The use of automatic short answer grading (ASAG) models may help alleviate the time burden of grading while encouraging educators to frequently incorporate open-ended items in their curriculum. However, current state-of-the-art ASAG models are large neural networks (NN) often described as "black box", providing no explanation for which characteristics of an input are important for the produced output. This inexplicable nature can be frustrating to teachers and students when trying to interpret, or learn from an automatically-generated grade. To create a powerful yet intelligible ASAG model, we experiment with a type of model called a Neural Additive Model that combines the performance of a NN with the explainability of an additive model. We use a Knowledge Integration (KI) framework from the learning sciences to guide feature engineering to create inputs that reflect whether a student includes certain ideas in their response. We hypothesize that indicating the inclusion (or exclusion) of predefined ideas as features will be sufficient for the NAM to have good predictive power and interpretability, as this may guide a human scorer using a KI rubric. We compare the performance of the NAM with another explainable model, logistic regression, using the same features, and to a non-explainable neural model, DeBERTa, that does not require feature engineering.

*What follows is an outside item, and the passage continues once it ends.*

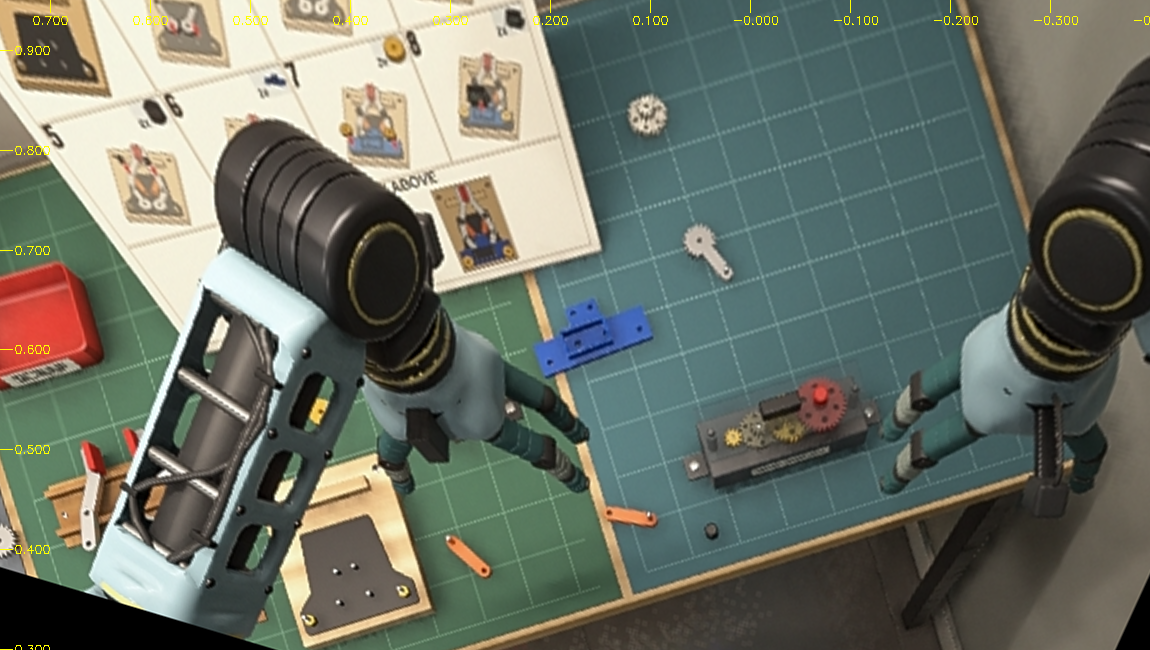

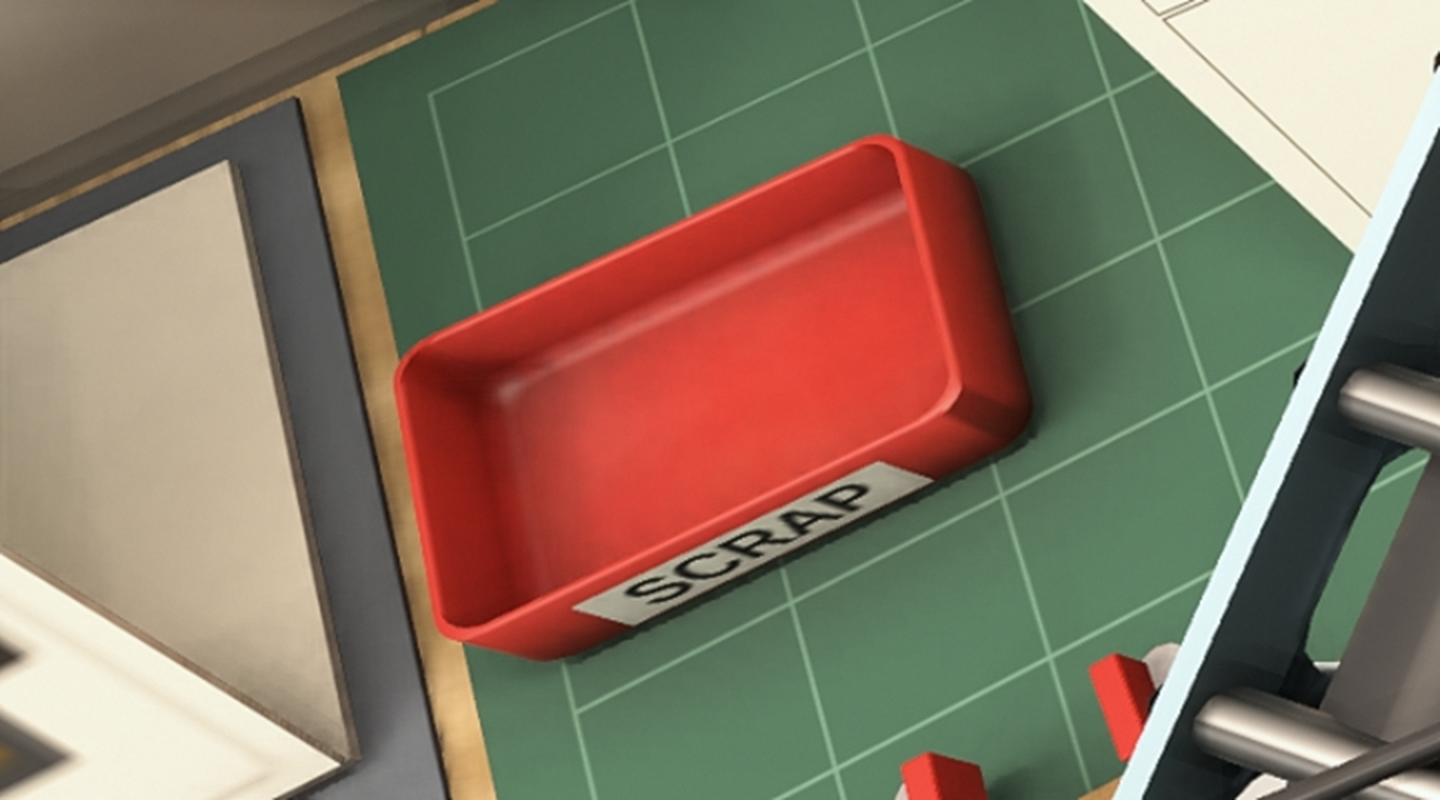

翻译：自动简答评分（ASAG）模型的运用可能有助于减轻评分的时间负担，同时鼓励教育工作者在课程中频繁纳入开放式题目。然而，当前最先进的ASAG模型通常是被称为"黑箱"的大型神经网络（NN），无法解释输入中哪些特征对输出结果至关重要。这种不可解释性在师生试图解读或学习自动生成的分数时会造成困扰。为构建强大且可解释的ASAG模型，我们实验了一种名为神经加性模型（Neural Additive Model）的模型类型，该模型结合了神经网络的性能与加性模型的可解释性。我们采用学习科学中的知识整合（KI）框架指导特征工程，创建能反映学生回答中是否包含特定概念的输入特征。我们假设，将预定义概念的包含（或排除）作为特征进行标注，足以使NAM具备良好的预测能力与可解释性，因为这可能引导评分者使用KI评分标准。我们使用相同特征将NAM与另一种可解释模型逻辑回归进行性能对比，并与无需特征工程的不可解释神经模型DeBERTa进行对比。